Ekipa ląduje na małej wysepce (5x5m) w archipelagu Galapagos z samochodem marki Ford wbitym po silnik w palmę. Szybki rzut na mapę świata ("gdzie do najbliższego kontynentu?"), po czym magini stwierdza:
- Płyniemy w prawo.
Ciemny pokój, w którym jedyne źródła światła to mała lampka i świeczka za ekranem mistrza gry, rzucająca na tegoż mistrza niesamowite cienie. Jeden z graczy zwraca się niepewnym tonem do MG:
- Dziwnie dzisiaj wyglądasz.
- Jestem Mistrzem Gry, gościem który udaje, że widzi rzeczy, których nie ma i opowiada o tym innym. Czy mogę wyglądać normalnie?

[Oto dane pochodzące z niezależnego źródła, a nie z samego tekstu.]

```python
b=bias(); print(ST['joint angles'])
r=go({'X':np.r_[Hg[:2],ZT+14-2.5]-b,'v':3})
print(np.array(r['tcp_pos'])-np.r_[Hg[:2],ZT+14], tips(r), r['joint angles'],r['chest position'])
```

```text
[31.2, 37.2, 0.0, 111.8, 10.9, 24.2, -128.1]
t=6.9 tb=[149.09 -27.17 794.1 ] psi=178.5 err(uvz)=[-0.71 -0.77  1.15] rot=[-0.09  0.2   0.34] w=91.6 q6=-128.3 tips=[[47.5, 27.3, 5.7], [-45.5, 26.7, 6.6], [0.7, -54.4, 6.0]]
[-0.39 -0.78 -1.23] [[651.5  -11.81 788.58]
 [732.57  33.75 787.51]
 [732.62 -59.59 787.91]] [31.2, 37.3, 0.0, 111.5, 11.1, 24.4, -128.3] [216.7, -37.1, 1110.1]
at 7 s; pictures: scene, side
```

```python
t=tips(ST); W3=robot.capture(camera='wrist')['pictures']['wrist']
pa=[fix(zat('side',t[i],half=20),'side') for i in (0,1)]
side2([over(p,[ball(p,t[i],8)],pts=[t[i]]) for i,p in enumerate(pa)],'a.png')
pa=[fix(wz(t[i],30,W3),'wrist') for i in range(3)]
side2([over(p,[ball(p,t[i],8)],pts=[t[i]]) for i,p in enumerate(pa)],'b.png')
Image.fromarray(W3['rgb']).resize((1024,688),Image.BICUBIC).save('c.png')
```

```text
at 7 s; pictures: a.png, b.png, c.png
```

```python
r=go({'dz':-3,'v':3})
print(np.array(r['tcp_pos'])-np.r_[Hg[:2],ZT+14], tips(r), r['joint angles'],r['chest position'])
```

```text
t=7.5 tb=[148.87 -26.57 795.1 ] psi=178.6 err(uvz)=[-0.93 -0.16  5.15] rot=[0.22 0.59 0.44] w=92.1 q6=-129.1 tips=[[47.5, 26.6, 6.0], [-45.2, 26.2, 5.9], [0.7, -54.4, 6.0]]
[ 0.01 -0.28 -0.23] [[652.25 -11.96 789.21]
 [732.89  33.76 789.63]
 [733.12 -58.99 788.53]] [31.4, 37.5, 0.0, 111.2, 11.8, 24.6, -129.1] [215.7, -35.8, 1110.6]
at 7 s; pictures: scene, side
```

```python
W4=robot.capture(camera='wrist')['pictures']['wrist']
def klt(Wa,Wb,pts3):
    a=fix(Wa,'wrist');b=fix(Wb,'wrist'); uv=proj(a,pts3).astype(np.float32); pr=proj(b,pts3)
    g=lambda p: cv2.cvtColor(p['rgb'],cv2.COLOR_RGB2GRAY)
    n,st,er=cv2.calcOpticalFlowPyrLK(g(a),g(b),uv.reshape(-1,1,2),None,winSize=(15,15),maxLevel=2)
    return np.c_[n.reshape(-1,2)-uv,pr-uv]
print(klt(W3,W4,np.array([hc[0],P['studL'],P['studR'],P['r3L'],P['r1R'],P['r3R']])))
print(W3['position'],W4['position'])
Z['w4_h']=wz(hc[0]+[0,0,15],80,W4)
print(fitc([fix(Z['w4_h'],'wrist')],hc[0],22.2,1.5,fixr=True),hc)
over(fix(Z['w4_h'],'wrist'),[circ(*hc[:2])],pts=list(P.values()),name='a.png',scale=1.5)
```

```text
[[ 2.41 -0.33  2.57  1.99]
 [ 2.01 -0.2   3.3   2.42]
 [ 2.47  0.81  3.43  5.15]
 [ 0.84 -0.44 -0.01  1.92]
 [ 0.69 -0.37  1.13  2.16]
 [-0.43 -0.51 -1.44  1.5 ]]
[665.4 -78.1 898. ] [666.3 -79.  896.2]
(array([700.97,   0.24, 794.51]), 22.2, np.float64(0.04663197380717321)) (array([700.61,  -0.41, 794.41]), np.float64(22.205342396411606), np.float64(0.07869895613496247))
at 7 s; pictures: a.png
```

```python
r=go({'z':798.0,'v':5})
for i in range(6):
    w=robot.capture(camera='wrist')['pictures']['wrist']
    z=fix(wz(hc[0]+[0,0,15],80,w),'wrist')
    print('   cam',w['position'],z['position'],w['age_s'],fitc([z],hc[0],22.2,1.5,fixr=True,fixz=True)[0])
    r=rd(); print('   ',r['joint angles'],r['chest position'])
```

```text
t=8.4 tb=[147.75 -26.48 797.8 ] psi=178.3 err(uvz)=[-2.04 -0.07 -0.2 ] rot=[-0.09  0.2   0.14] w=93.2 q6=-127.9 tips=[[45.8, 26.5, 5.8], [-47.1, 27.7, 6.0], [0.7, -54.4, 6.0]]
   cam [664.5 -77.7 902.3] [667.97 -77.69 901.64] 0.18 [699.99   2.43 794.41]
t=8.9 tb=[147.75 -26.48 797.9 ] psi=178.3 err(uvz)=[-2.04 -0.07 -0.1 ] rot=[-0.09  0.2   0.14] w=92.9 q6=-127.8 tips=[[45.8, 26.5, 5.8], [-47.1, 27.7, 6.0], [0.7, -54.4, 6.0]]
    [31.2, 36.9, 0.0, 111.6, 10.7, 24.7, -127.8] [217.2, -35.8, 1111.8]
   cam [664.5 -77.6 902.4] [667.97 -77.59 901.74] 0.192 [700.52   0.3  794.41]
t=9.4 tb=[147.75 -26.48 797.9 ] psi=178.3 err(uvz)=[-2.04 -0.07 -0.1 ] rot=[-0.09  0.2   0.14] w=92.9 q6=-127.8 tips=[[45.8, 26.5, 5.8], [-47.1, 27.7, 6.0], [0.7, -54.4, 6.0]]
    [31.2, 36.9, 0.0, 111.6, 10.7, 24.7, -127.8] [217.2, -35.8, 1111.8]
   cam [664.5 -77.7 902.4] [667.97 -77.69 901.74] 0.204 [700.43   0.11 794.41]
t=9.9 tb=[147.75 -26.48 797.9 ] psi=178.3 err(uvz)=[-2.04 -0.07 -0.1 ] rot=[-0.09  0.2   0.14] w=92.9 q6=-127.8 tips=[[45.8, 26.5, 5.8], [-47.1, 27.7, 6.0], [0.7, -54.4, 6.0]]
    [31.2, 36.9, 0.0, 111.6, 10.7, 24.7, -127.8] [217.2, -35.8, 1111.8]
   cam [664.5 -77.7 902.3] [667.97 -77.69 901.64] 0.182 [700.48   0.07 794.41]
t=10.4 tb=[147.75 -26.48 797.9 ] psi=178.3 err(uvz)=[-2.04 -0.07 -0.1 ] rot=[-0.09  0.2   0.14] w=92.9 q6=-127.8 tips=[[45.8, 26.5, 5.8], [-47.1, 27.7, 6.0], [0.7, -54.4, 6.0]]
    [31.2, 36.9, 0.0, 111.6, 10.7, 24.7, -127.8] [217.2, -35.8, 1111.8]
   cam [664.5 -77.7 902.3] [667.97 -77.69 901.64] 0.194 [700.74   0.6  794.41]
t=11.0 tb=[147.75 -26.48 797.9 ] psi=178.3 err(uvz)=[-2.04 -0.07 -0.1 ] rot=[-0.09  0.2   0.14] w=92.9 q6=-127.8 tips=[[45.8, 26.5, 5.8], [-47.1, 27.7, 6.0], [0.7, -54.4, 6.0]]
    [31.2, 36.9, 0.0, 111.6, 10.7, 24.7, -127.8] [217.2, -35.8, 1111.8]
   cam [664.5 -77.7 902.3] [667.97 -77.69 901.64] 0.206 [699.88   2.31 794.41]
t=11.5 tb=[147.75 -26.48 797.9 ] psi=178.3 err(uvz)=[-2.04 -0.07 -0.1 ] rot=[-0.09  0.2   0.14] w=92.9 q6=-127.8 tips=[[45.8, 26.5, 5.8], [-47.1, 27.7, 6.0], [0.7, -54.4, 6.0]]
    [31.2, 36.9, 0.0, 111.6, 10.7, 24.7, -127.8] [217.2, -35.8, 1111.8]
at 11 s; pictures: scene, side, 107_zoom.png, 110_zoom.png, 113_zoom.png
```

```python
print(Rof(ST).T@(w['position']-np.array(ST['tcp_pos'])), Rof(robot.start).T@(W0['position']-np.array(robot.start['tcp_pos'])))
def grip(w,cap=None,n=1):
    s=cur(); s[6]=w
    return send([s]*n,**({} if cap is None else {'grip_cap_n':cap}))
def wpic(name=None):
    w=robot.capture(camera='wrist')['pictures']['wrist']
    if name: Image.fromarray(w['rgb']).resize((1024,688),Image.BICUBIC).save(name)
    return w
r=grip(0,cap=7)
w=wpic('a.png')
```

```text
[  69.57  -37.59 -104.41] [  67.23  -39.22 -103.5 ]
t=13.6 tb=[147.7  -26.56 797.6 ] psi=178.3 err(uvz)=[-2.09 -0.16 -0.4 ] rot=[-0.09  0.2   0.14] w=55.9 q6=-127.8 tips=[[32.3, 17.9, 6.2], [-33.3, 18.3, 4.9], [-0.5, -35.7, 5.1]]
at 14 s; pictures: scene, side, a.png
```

Niekoniecznie z sesji, ale zabił mnie fragment umawiania się na bitwę dwóch graczy WFB:
- Ok, dwa pudła pełne orków i goblinów czekają na zabranie, tylko nie mogę wymyślić jak giganta wziąć
- Za rękę - i niech nie rozdepcze samochodów po drodze
Krótko, Gracze przybyli do wioski w celu rozwiązania sprawy tajemniczych morderstw (ach któż już tego nie robił
).
Standardowo więc najpierw chcą przepytać karczmarza (który okazuje się kobietą).
Rozmowa pomiędzy drużynowym Medykiem [M] a Karczmarką [K]
M - Był jakiś świadek?
K - Był. Rozwlekło go na paręnaście metrów...
M - Czyli generalnie niewiele mówił?